4人が立候補した立憲民主党の代表選は23日に投開票され、元首相の野田佳彦氏が新代表に選出された。近づく総選挙で政権の選択肢として国民に認められるかどうか、再び首相を目指すという野田氏の手腕が注目される。
だが、自公を過半数割れに追い込むためにと保守層にウイングを広げるあまり、自民党と代わり映えしない主張となれば野党第1党の存在意義は失われる。政権交代が可能な政治のためには、政府与党との政策の違いを明確にして国民に示すことが必要だ。
代表に就いた野田氏は衆院選に向けてマニフェスト(政権公約)作りを急ぐと述べた。政治不信が高まる中、生活者の声に耳を傾け、国民本位の公約を示せるかが問われる。とりわけ辺野古新基地の見直しを含む在沖米軍基地の負担軽減、安全保障政策で新たな選択肢が必要だ。
旧民主党の政権時に野田氏は首相を務め、沖縄の基地問題にも当事者として携わった。米軍普天間飛行場の辺野古移設について、首相として「唯一、有効な方法である」として推進してきた。
県内移設の見直しを掲げながら結局は自民と同じ辺野古新基地に回帰したことが、政権交代に対する失望を招いたことを野田氏は忘れてはならない。国民に選択肢を提示できなければ、政治不信や無関心を助長するだけだ。
今回の代表選で琉球新報が実施したアンケートに、野田氏は辺野古の新基地建設について「立ち止まって見直すべき」との立場を回答した。日本記者クラブの討論会では「沖縄の民意を踏まえ、米国と膝をつき合わせ丁寧に協議することが基本」と述べた。
辺野古新基地は費用や工期が際限なく膨張し、普天間飛行場の早期返還につながらないことが明らかになっている。自民の総裁選立候補者が後ろ向きな日米地位協定の改定とともに、自公政権との対立軸を立憲が示すことだ。

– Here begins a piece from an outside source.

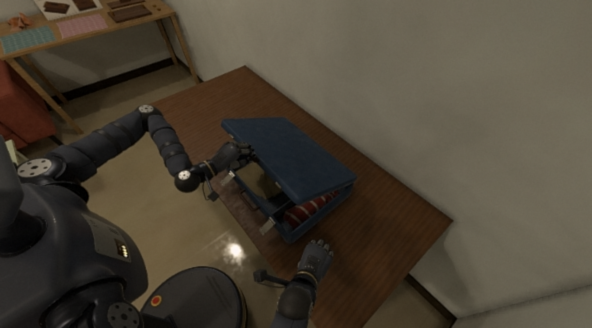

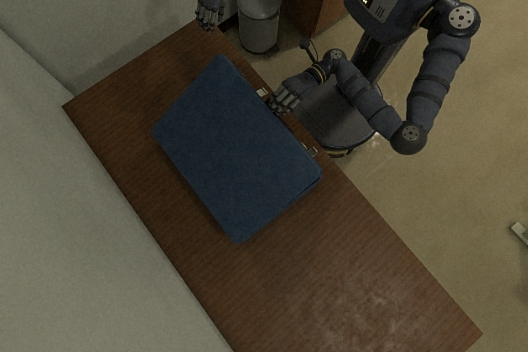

野田氏は政府が尖閣諸島を国有化した際の首相でもある。当時の石原慎太郎都知事が尖閣購入を計画していたことから、「都が保有するよりも『平穏かつ安定的な管理』に近づくと思った」と振り返っている。それであればこそ、国有化後の尖閣周辺で日中がにらみ合う状況を解消し、南西諸島周辺での紛争回避に尽力する責務がある。
「台湾有事」にあおられた野放図な防衛予算の膨張を防ぐためにも、中国との関係改善へリーダーシップを党内外で示してもらいたい。
10月1日に臨時国会が召集される方向だ。国会で野党が行政監視機能を果たし、政策を提示して、与党と政権運営能力を競い合うことが健全な民主政治の土台だ。国民の多くが納得していない改正政治資金規正法の問題もある。
自民は政局に走った性急な衆院解散は慎み、新たな党首同士の下での論戦を正面から受けて立つことだ。